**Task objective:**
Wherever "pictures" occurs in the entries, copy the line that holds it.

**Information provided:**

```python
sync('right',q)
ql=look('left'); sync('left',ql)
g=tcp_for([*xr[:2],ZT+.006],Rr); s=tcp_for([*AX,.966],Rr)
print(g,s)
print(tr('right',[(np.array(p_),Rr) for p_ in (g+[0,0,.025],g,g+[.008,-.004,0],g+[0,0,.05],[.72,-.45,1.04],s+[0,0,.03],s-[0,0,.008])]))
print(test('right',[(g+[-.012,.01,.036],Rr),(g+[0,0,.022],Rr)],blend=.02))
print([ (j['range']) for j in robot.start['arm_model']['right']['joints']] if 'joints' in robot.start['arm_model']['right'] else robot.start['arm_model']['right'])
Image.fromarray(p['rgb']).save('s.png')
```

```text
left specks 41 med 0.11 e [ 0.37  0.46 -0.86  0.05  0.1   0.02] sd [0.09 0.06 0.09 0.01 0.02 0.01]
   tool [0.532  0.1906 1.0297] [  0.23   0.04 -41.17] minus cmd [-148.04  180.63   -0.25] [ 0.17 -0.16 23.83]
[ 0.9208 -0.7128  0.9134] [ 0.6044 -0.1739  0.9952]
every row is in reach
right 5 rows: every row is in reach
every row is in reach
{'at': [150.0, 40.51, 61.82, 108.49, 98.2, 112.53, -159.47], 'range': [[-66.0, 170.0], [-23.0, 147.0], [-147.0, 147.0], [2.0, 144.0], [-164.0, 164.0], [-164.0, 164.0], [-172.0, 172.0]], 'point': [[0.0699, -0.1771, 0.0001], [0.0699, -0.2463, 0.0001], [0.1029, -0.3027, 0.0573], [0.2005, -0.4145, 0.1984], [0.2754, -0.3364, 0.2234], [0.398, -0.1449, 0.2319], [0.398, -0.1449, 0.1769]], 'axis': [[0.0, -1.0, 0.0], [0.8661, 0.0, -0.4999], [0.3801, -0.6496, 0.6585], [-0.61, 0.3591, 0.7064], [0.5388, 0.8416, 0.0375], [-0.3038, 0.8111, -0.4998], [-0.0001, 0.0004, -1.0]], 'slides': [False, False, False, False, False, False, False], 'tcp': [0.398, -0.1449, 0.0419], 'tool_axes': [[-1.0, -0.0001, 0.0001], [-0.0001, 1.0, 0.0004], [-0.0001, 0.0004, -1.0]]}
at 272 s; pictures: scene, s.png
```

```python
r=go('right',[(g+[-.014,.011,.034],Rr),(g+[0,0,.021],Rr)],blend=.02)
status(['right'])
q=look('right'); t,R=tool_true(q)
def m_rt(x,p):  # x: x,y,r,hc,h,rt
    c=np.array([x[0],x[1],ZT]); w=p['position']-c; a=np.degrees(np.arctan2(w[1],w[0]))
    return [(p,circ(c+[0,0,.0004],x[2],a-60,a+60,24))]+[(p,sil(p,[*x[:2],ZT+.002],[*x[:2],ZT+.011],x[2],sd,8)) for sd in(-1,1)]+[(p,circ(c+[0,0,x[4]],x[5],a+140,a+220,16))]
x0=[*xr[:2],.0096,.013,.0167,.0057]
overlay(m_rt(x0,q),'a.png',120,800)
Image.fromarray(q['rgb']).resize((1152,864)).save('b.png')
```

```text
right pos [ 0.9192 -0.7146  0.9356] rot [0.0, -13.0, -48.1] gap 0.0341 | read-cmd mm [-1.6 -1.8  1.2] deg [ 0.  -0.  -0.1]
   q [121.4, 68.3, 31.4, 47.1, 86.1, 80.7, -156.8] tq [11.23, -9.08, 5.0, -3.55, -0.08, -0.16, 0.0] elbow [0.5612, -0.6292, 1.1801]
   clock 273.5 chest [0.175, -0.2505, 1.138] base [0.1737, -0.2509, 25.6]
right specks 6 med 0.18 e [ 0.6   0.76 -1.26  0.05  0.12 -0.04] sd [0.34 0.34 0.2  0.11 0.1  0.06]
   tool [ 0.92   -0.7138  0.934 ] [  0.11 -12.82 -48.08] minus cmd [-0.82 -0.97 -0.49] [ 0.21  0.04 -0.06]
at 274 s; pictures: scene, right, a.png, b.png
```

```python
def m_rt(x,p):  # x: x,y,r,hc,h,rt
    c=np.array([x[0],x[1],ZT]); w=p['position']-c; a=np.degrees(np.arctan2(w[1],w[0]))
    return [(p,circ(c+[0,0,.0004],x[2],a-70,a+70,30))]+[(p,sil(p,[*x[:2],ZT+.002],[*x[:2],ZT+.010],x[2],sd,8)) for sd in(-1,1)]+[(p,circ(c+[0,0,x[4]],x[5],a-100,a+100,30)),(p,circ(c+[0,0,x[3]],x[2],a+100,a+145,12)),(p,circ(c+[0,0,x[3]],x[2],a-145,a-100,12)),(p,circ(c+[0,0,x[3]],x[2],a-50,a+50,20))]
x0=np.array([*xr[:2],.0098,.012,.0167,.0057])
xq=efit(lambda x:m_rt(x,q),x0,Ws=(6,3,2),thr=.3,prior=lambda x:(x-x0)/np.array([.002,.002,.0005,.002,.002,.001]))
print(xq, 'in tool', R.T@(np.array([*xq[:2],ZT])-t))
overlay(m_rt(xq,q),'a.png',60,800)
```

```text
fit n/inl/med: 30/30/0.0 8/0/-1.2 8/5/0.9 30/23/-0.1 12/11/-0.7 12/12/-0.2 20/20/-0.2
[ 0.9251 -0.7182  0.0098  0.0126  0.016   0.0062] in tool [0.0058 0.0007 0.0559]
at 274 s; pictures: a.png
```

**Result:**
at 272 s; pictures: scene, s.png
at 274 s; pictures: scene, right, a.png, b.png
at 274 s; pictures: a.png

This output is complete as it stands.